Riapre la Cappella dei Condannati di Castel Sant’Angelo a Roma. Tra Tosca e Piranesi
Antico deposito di polvere da sparo, poi luogo deputato a raccogliere le ultime preghiere dei condannati rinchiusi nelle prigioni del castello, la Cappella ora è tutta nuova
Sono stati mesi di rinnovamento per Castel Sant’Angelo, tra i siti storici più visitati di Roma, nato nel 123 d.C. come sepolcro monumentale dell’imperatore Adriano, poi residenza fortificata strategicamente situata nelle vicinanze del Vaticano (a cui era collegato tramite il celebre Passetto), e prigione risorgimentale, fino alla trasformazione in museo, nel 1925. Un riallestimento funzionale ha coinvolto le Sale Farnesiane, testimonianza della sontuosa campagna decorativa avviata da Paolo III dopo il Sacco del 1527, per ristabilire la grandezza di Roma e del pontificato. La recente riapertura al pubblico delle sale di Perseo, Amore e Psiche, dell’Adrianeo, dei Festoni e della Cagliostra (mentre la più grande Sala Paolina non è stata interessata dai lavori) restituisce una quadreria che espone dipinti e sculture di epoche diverse, entrati nella collezioni del Castello nella prima metà del Novecento, dal Polittico degli Zavattari alla Madonna con Bambino di Luca Signorelli.
RIAPRE LA CAPPELLA DEI CONDANNATI DI CASTEL SANT’ANGELO
Ma il progetto in questione ha riguardato anche un ambiente finora inutilizzato, almeno da quando il sito ha assunto dimensione museale, noto come Cappella dei Condannati, dalla funzione esercitata tra il XVIII e il XIX secolo (la prima citazione ufficiale risale però al 1828). L’ambiente, che si apre lungo le mura del Cortile delle Fucilazioni, era in origine un portico adibito a magazzino di polvere da sparo, poi diventato luogo di preghiera per i condannati a morte imprigionati a Castel Sant’Angelo. Agli inizi del Novecento, lo spazio della cappella fu ridotto da cinque a quattro campate, per ricavare una sagrestia. Solo qualche decennio più tardi, con la trasformazione in museo, avrebbe perso il suo ruolo, destinata all’oblio ed esclusa dal circuito di visita. Ora la Cappella dei Condannati si ripresenta come spazio polifunzionale per eventi, conferenze, video- proiezioni e didattica, oggetto di un intervento contemporaneo – sollecitato dall’attuale direzione di Mariastella Margozzi – condotto dagli architetti Federico Lardera ed Egidio Senatore dello studio larderArch, che hanno ragionato sulla storia e sulle simbologie di un luogo di sofferenza ed espiazione per impostare il restyling architettonico e decorativo.
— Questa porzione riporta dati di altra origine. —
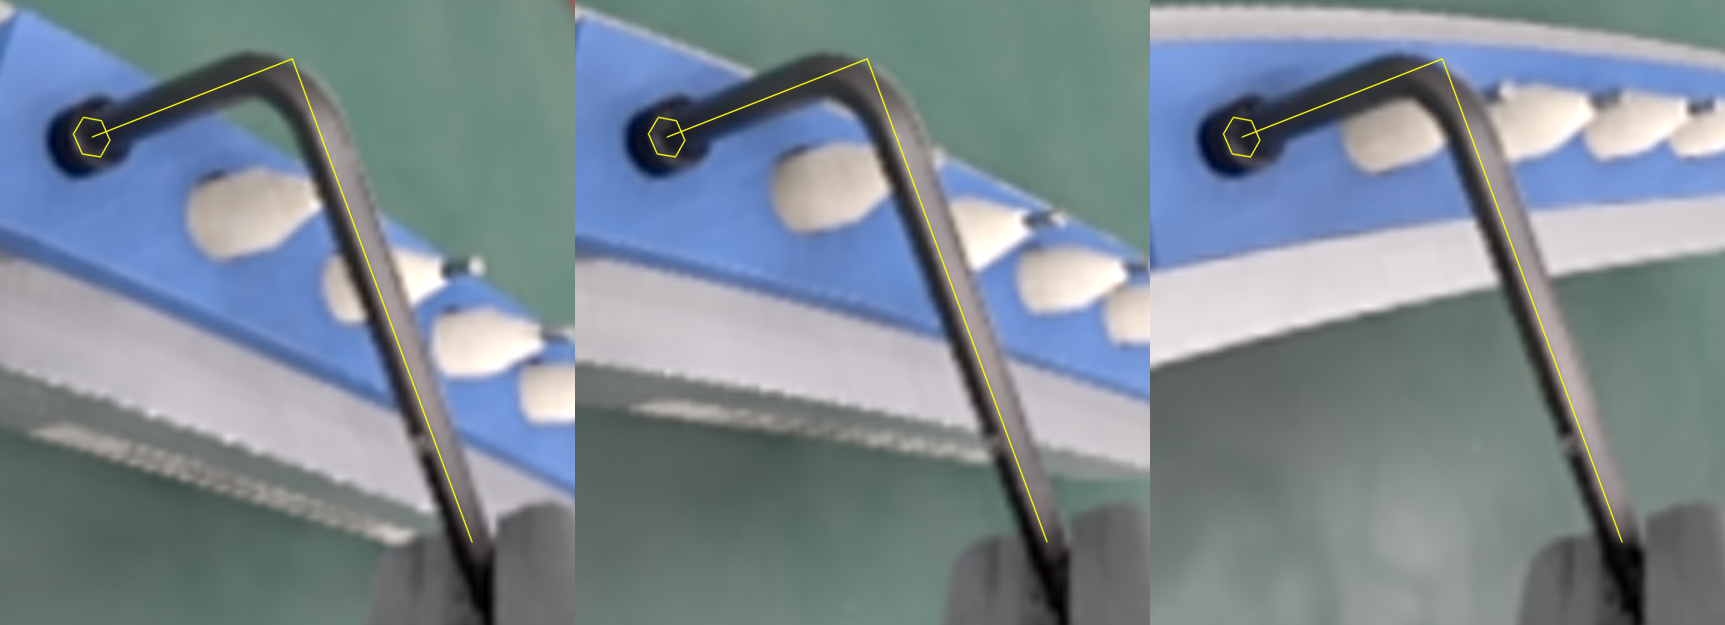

L’INTERVENTO CONTEMPORANEO SULLA CAPPELLA, TRA TOSCA E PIRANESI
Si cita, innanzitutto, la Tosca, tragedia lirica che Giacomo Puccini volle ambientare proprio a Castel Sant’Angelo per il terzo e ultimo atto, quando il pittore Cavaradossi, condannato a morte, finisce nella prigione del castello, per essere poi fucilato nel cortile. La sua amante, Tosca, si ucciderà per la disperazione, buttandosi dagli spalti del castello. Dunque l’allestimento della “nuova” cappella ricerca l’effetto scenografico, simulando una sorta di teatro, però all’avanguardia, con cilindri acustici di design che scendono la soffitto evocando i ceri che accompagnavano le preghiere dei condannati, e movimentando lo spazio, a dominanti rosso e oro. Le vetrate che chiudono le grandi arcate affacciate sul Cortile delle Fucilazioni, invece, sono ora decorate con vetrofanie dalle Carceri d’Invenzione di Giovan Battista Piranesi (Mogliano Veneto, 1720 – Roma, 1778), anche lui suggestionato dal fascino controverso di Castel Sant’Angelo, soggetto riproposto a più riprese nelle sue acqueforti.
Sulla parete corta opposta all’altare (che è rimasto al suo posto, a testimoniare la storia della cappella) è stata ricavata la postazione per i futuri relatori, sovrastata da un grande ledwall, già utilizzato lo scorso 12 dicembre in occasione dell’inaugurazione dello spazio con la prima proiezione pubblica del film I Misteri di Castel Sant’Angelo dell’artista Marco Agostinelli.